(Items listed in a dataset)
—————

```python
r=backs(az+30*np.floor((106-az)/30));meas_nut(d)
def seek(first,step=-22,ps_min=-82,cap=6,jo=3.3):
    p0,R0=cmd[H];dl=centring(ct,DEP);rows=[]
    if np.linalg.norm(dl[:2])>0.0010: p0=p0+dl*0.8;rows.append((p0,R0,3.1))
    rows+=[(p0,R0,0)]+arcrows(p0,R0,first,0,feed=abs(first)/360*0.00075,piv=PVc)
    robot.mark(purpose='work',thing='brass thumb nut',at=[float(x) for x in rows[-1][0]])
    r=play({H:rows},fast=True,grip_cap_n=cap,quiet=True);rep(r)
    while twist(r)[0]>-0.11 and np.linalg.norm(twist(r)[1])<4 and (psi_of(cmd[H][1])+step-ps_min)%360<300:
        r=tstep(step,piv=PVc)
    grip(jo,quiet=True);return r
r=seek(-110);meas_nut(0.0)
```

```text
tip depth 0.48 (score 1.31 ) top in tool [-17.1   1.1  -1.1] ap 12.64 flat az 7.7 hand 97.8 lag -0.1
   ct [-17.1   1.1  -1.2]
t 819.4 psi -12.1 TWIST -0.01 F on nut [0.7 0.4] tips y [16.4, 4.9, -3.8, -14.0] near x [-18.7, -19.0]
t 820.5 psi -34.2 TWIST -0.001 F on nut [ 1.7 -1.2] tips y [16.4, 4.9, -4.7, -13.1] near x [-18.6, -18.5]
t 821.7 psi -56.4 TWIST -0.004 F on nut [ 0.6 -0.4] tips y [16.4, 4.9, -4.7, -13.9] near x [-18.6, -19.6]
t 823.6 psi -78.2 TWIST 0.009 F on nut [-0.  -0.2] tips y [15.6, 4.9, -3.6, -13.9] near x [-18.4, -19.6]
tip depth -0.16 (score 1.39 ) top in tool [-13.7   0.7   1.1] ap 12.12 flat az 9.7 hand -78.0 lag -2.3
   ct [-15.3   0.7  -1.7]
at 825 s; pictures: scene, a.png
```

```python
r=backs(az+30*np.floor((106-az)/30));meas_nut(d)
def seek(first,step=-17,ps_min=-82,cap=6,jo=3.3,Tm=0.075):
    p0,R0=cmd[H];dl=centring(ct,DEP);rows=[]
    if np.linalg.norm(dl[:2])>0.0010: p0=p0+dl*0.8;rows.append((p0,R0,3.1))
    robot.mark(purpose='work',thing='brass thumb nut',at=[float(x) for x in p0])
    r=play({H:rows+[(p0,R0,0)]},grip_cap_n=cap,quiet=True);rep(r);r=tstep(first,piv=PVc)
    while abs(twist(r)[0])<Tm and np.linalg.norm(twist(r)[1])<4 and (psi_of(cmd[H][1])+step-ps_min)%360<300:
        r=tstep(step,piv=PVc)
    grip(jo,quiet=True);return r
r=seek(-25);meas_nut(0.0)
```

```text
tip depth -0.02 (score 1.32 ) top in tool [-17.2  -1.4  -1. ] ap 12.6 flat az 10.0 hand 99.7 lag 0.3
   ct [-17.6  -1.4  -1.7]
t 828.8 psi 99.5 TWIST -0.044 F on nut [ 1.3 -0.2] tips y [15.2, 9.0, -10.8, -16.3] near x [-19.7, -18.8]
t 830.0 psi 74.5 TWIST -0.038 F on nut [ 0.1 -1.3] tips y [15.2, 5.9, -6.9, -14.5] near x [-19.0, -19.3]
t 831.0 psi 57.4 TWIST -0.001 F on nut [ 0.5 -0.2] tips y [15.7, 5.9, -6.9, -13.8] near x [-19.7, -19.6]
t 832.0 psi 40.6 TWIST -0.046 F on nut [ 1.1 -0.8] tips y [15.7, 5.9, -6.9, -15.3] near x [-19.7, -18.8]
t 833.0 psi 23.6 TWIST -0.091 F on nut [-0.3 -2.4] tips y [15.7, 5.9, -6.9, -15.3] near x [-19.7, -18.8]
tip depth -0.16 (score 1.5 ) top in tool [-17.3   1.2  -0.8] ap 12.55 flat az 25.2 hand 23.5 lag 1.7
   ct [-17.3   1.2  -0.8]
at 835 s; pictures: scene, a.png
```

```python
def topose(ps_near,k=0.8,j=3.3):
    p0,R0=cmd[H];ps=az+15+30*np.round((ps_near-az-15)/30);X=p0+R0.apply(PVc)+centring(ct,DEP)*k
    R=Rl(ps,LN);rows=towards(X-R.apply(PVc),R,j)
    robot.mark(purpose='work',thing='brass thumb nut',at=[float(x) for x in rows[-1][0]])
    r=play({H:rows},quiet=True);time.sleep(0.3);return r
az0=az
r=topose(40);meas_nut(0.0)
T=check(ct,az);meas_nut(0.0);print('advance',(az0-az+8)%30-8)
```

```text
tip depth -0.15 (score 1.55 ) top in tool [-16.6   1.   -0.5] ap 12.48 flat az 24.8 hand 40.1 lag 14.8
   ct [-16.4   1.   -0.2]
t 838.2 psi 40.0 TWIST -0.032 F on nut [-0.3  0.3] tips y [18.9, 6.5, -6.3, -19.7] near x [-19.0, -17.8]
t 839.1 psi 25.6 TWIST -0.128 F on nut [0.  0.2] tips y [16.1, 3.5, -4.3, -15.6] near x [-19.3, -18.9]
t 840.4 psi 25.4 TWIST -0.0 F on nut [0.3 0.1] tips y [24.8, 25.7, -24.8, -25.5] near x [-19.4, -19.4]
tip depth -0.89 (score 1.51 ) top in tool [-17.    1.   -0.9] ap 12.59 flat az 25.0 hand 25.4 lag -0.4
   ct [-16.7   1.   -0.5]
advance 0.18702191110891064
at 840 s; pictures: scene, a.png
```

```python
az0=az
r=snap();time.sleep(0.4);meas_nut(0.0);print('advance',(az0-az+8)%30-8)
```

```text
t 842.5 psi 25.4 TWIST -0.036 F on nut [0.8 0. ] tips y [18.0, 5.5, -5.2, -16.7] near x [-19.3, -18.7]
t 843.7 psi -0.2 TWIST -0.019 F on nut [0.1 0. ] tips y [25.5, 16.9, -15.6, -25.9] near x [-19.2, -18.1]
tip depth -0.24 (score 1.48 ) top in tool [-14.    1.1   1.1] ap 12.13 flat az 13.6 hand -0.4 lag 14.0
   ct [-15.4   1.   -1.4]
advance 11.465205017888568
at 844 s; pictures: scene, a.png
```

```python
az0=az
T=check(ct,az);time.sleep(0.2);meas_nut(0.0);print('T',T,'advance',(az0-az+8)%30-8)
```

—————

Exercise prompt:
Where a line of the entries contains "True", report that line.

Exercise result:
    r=play({H:rows},fast=True,grip_cap_n=cap,quiet=True);rep(r)
    grip(jo,quiet=True);return r
    r=play({H:rows+[(p0,R0,0)]},grip_cap_n=cap,quiet=True);rep(r);r=tstep(first,piv=PVc)
    grip(jo,quiet=True);return r
    r=play({H:rows},quiet=True);time.sleep(0.3);return r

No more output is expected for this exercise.